County Contributions

Air service in the Vail Valley doesn’t work that way. When a new route is investigated, towns, Eagle County and private sources — including Vail Resorts, of course — are asked to contribute to the guarantee fund.

Most recently, Air Canada, which started its Toronto-to-Eagle County winter route without asking for a guarantee in the 2013-14 season, asked for $115,000 in funding to support this season’s flights.

The EGE Air Alliance, a local group dedicated to improving air service into the airport, has also raised about $450,000 the past two years to support a summer United Airlines flight from Houston. The entire guarantee was needed for the flight’s first summer, 2013. This year’s flight didn’t require the entire guarantee amount, which is money the Air Alliance is trying to parlay into another flight.

Alliance Chairman Michael Brown said the idea is to find another route for the 2015-16 ski season. While the money was available at the end of this summer, Brown said that was too late to negotiate another route for the 2014-15 ski season, since those deals are forged many months in advance.

Unsustainable Practice?

While the Alliance, Vail Resorts and county officials are always looking for routes, the practice of seeking funding for each new route won’t last.

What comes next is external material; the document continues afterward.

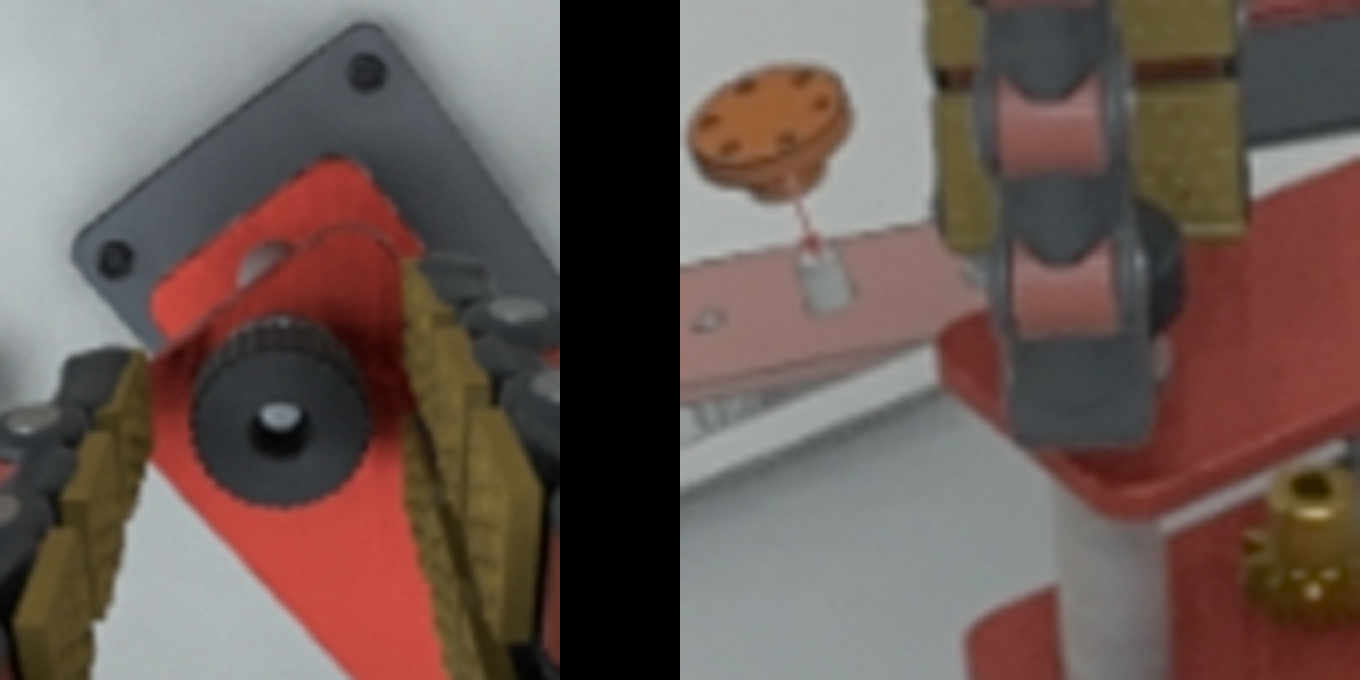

Romer, who’s also an Alliance board member, said the public and private groups asked for money have started saying they can’t sustain the current route-at-a-time practice.

“We’ve heard them loud and clear,” Romer said.

The Alliance, along with county officials, has for the past couple of years been working on plans that would establish a steady funding source. That would allow a near-constant effort to find and negotiate new routes.

The plan isn’t set in stone yet, but will almost certainly involve some sort of new tax. That, in turn, will require voter approval, and tax increases are generally a tough sell.

Establishing some sort of special district is a possibility, but Brown said that would be difficult. The most likely possibility is some sort of county-wide sale tax similar to the one that currently funds ECO, the county’s transit and trails systems.

If voters approve whatever proposal lands on the ballot, then money won’t be available until the 2016-17 ski season.

But, Brown said, the work to find new flights will continue.

“The reality is we won’t see automatic growth,” Brown said. “We still have to talk to airlines, tell them we’re here and we’re open for business.”